Argentine Manuel Otero, a 66-year-old veterinarian, took office on Monday as Director General of IICA (Inter-American Institute of Cooperation for Agriculture), the principal agency in the Americas dedicated to the promotion of rural development.
After being sworn in, Otero stressed that a great opportunity lay before the Americas, including the least developed areas of the continent: that of becoming an even more important player in world trade and in ensuring the planet’s food and nutrition security.
Otero also observed that the continent’s agriculture and wealth of natural resources could serve as an excellent platform for “smart industrialisation” that would make it possible to achieve one of IICA’s main objectives: the well-being of rural dwellers, the key to food security.
“The Americas should be a huge factory for producing processed foods, bioenergy, probiotics, nutraceuticals and biomaterials.

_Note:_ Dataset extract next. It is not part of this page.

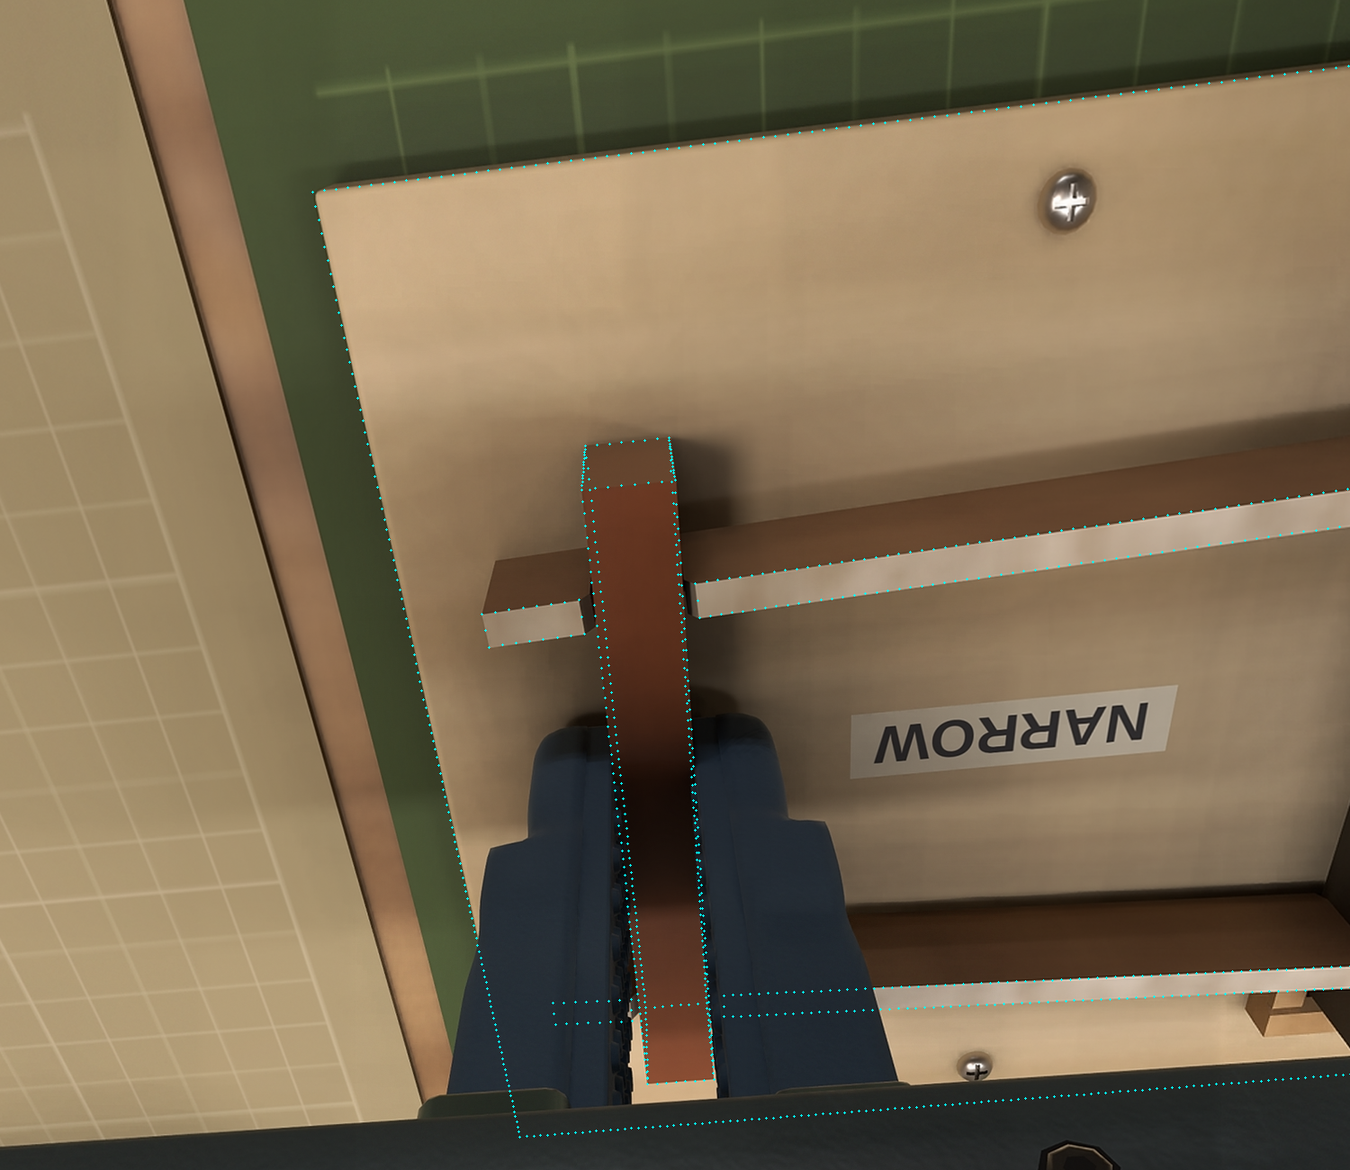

It is a question of smart industrialisation, based on biological resources and underpinned by science and technology, that promotes greater sectoral diversity, international competitiveness and the creation of employment,” Otero noted.
In this regard, he added that “the bioeconomy is a good example of that transforming vision aimed at promoting sustainable, smart production, drawing on the huge base of natural resources that we possess.”
Otero urged IICA, an institution of the Inter-American System founded 75 years ago, to work to demonstrate that agriculture is an essential part of the solution to a situation he described as ‘alarming,’ as “the food, population, energy and environmental crises pose a threat to hopes of a sustainable future.”
He also stated that IICA would focus its efforts on helping the countries to move beyond the “outdated vision” of agriculture as “an extractivist sector and a generator of primary goods,” and view it instead as “the biomass industry.”
According to the new head of IICA, such an approach would be a paradigm shift, with rural areas playing an active role that would allow them to become areas of progress, with new technologies and connectivity, “reversing the current vision that regards them as places that breed poverty and force their human resources to migrate.”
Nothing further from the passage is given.